As U.S. Assistant Secretary of State Winston Lord put it in April, the current government in Beijing "is the most difficult regime I've seen in 25 years."

That said, however, U.S. policy toward China is still driven by overblown assumptions of America's ability to influence the world's most populous nation. Its policy on intellectual property rights illustrates this confusion.

Since last year's IPR accord was reached, China's enforcement of it has been haphazard. While it is more difficult to find pirated products in Chinese stores or on street corners, factories have been producing bootleg compact disks and CD-ROMs at nearly full tilt. Most of the production goes overseas, offering wealthy Asian consumers the chance to buy cut-priced products when they might otherwise buy full-priced products.

When Monday's deal was announced, U.S. officials said factories were being closed and Chinese inspectors would monitor the remaining factories to make sure they produced only licensed products.

While a useful start, this is only a small change over the current arrangement.

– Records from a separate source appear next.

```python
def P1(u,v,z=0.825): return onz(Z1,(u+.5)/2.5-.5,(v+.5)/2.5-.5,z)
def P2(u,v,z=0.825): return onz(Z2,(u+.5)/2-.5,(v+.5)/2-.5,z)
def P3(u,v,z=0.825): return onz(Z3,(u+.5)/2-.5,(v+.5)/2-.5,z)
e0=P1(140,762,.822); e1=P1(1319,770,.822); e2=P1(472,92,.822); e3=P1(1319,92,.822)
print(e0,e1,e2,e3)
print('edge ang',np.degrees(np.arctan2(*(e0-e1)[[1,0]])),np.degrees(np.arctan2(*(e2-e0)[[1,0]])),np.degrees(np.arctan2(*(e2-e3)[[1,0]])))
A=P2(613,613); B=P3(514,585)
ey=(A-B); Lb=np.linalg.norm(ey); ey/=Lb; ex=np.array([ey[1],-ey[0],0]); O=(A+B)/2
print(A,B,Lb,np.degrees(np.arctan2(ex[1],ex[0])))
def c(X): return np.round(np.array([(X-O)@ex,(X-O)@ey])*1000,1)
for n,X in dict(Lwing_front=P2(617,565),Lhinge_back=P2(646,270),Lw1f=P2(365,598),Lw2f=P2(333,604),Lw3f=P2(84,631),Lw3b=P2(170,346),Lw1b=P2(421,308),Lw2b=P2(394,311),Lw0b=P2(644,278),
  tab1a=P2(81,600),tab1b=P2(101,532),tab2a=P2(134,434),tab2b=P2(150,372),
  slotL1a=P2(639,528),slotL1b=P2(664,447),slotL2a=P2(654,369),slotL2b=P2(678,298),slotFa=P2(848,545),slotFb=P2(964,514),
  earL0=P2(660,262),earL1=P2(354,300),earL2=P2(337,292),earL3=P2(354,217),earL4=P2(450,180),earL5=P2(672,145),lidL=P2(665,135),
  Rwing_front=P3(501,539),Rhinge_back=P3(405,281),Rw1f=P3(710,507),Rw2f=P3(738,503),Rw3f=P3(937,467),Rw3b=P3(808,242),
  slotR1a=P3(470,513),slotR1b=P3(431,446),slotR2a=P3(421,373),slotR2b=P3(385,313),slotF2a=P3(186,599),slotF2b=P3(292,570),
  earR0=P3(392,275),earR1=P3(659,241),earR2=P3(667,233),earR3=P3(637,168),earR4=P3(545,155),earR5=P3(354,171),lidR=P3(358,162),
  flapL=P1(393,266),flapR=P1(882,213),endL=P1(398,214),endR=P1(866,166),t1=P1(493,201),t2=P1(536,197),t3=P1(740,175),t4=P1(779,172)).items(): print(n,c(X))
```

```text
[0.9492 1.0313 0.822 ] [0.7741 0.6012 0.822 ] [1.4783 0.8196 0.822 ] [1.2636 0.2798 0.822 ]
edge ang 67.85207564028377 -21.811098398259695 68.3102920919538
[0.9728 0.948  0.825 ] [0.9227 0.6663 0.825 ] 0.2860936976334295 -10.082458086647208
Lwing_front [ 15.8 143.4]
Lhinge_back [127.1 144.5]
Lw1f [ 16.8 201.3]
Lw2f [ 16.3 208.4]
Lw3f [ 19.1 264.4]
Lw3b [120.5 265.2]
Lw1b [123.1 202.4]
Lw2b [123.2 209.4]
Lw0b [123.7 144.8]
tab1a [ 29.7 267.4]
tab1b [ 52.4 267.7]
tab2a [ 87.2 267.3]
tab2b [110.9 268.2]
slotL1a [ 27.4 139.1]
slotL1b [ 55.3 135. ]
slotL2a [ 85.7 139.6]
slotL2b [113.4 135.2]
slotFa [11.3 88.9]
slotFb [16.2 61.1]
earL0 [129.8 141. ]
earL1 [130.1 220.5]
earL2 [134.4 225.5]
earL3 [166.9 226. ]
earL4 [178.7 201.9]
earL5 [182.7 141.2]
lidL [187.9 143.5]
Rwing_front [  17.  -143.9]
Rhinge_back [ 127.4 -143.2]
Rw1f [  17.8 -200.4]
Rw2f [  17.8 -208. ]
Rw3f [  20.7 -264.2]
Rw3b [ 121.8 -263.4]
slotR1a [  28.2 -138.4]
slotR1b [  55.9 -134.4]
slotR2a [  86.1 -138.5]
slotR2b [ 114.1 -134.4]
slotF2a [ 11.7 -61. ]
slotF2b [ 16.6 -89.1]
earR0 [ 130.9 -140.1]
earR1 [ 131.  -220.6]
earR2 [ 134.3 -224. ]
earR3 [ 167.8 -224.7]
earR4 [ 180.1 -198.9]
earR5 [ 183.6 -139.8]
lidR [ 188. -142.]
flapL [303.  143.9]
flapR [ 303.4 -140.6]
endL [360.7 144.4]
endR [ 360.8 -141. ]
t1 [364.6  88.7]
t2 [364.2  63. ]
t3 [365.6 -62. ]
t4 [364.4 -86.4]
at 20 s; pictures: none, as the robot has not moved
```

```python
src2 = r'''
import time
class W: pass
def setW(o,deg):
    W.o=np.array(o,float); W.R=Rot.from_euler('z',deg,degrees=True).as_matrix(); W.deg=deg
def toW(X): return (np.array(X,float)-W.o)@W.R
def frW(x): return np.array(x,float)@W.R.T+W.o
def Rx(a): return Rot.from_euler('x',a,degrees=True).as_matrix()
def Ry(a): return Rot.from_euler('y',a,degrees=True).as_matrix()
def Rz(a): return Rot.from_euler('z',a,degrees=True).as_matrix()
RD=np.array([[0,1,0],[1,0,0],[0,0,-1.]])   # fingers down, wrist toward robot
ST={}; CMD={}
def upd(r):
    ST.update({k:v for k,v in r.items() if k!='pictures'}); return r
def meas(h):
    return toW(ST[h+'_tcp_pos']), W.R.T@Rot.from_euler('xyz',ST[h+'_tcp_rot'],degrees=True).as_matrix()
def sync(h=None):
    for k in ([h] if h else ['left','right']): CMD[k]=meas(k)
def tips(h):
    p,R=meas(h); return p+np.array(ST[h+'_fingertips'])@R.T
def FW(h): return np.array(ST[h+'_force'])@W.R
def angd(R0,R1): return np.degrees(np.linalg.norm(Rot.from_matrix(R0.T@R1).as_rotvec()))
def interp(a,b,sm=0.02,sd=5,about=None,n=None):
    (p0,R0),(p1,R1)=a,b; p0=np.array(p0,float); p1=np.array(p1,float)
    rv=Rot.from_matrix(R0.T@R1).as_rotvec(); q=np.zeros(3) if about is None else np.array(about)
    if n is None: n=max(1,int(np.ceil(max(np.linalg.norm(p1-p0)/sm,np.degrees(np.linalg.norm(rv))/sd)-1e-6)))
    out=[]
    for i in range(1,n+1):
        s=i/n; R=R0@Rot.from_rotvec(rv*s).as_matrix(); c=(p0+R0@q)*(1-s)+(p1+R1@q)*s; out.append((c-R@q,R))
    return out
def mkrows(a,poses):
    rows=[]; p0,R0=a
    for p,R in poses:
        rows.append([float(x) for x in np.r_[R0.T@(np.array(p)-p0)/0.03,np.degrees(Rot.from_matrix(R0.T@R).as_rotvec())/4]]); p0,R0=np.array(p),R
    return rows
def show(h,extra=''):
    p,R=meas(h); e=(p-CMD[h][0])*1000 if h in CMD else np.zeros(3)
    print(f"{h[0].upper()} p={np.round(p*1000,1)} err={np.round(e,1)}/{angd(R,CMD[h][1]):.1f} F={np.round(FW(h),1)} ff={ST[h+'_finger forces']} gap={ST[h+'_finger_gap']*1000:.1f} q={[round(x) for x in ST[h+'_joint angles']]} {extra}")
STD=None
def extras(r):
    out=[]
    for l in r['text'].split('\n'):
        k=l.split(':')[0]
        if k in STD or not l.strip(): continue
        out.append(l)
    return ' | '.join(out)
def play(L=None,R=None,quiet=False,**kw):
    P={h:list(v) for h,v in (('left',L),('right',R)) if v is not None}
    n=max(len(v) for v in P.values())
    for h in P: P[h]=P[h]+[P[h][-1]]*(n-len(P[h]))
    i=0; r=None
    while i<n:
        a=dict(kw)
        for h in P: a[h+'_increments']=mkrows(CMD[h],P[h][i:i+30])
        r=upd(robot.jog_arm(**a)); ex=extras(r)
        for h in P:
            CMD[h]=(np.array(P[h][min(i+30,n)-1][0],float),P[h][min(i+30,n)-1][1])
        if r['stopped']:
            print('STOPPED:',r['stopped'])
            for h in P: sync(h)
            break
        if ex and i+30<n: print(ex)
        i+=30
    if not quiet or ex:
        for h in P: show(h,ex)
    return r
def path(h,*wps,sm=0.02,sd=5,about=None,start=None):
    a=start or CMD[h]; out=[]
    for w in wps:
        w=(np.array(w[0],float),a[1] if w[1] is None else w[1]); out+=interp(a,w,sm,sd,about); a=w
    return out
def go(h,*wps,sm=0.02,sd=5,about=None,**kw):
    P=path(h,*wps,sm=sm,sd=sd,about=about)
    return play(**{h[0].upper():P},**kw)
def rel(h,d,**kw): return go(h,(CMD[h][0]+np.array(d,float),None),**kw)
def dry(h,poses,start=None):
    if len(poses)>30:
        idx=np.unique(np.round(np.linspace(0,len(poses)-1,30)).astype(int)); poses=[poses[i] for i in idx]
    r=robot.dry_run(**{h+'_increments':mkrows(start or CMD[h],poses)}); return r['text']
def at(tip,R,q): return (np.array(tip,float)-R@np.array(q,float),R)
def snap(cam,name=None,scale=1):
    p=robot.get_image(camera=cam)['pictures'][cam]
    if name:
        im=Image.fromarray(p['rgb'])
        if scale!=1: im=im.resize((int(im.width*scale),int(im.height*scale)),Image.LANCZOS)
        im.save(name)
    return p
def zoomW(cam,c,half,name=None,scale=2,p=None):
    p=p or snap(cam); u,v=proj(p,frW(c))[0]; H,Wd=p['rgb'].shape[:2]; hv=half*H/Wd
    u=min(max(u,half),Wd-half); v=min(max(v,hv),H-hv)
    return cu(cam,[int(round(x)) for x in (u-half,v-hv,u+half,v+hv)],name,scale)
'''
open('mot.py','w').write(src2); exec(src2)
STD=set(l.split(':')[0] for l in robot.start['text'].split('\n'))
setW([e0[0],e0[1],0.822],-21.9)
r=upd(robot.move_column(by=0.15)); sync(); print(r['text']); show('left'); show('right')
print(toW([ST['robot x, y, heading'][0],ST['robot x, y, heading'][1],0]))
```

As in the past, U.S. officials will have to take Chinese officials' word that they have closed the factories and that the inspectors are not being bribed. Truly independent verification will not exist.

This is not surprising -- what country willingly allows another country's officials to poke around its companies? But it does guarantee that piracy will continue and that further negotiations and trade war brinkmanship are likely.

Ultimately, what will change China's attitude toward pirating is what changed many other countries' attitudes: China will very slowly develop its own intellectual property that its own people will have a vested interest in protecting.

It's worth noting, for example, that not too long ago, Hong Kong was the legendary pirating capital, where fake Rolex watches, Levi jeans and popular books could be bought. While factories making these products have been closed down in recent years, it has only been late in Hong Kong's economic development.